First Kings 19: 11 - 18 tells the story of Elijah seeking the Lord's direction. In part, it goes like this: "Now there was a great wind, so strong it split mountains... but the Lord was not in the wind... and after the wind, an earthquake, but the Lord was not in the earthquake; and after the earthquake, a fire, but the Lord was not in the fire; and after the fire a sheer silence..." The story goes on to tell how the Lord was in the silence, and Elijah heard the soft voice of the Lord.
I've been thinking about this verse a lot lately. We seem to have accepted as normal, even worthy, in our church culture, to crave the gale force wind-earthquake-fire- experiences and miss the voice of the Lord. We're drawn to glitz, power and celebrity. Meanwhile, regular church attendance is dropping among professing Christians, and we have a church culture of biblical illiterates and spiritual babies.
When I was principal of a small Christian school in rural Maine, I always resisted the temptation to have what is known as 'Spiritual Emphasis Week'. This is a week of school set aside for special services with (inevitably 'cool') youth speakers to minister to the students the teachers worked with all year long. My feeling was every week should be spiritual emphasis week, and who better to do it than the adults who have an ongoing relationship with the kids. I also refused to have middle school or high school retreats for the same reason. I did have annual ministry trips of 4 or 5 days chaperoned by teachers and parents; again the people who really knew the kids working alongside them in a new and challenging setting.
I must admit I feel like a hypocrite saying this, as the Supreme Court Jesters have been utilized for SEW's twice in one of the longest running Christian schools in the world in Quito, Ecuador. We have also been utilized in countless retreats as well. I can not explain away this contradiction; all I can do is recognize it and acknowledge it.

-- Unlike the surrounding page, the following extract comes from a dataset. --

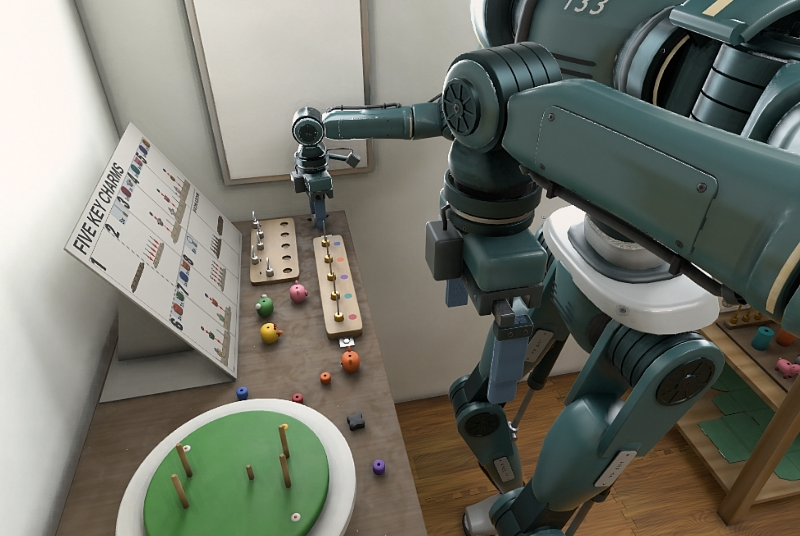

I also acknowledge, having committed much of my life to working with teens, that people in general, and young people especially, automatically give more creedance to young, new, dynamic personalities than the adults they see every day. I remember being a teen going to the barber and asking for a haircut like Donovan's. Unfortunately, this was the late 70's and no one knew who Donovan was any more. All the other guys wanted to look like John Travolta. This placed me on the high school social chart somewhere between freak and nerd... I was a ferd. I only found comfort in the fact that Donovan's 'Universal Soldier' was clearly more socially significant than 'Greased Lightning'. Spoken like a true ferd.
But people's tendency to emulate heroes they don't actually know doesn't mean we have to feed into this immature mindset. Maybe if the parents and pastors and teachers and grandparents did a better job coming alongside young people, they wouldn't be so distracted by the wind, earthquakes and fire.
In the book of I Jesters 19, in might read like this:
"Now there was a great music festival, with wailing guitars, and performers with hairstyles every bit as cool as their secular counterparts, but the lord wasn't in the festival... and after the festival, a youth rally, with a hot twenty-something youth pastor whose abs were admired by all the teen girls when they saw him during free swim; and his pretty wife, who all the teenage boys lusted after, but the lord was not in the youth rally...and after the youth rally, a week of revival meetings featuring a best selling author who the folks in the little church couldn't believe would come to their small town, but the Lord was not in the revival meetings;
"but after the revival meetings there was the balding, pot bellied pastor who worked faithfully and often thanklessly, for his church for decade after decade; there was the school lunch lady who hosted neighborhood girls in her home every weekend to teach them baking and tell them about Jesus, (and even the girls' mothers remember going to the lunch lady's house when they were little girls); there was the chubby teenaged boy who went unnoticed by his peers until someone was being bullied, then he faithfully stood up for what was right without a second thought; there was the aged widow who taught Sunday school week after week, year after year, and always had lollipops for the third graders after the lesson was taught; and it is here that the still, small voice of the Lord can be heard."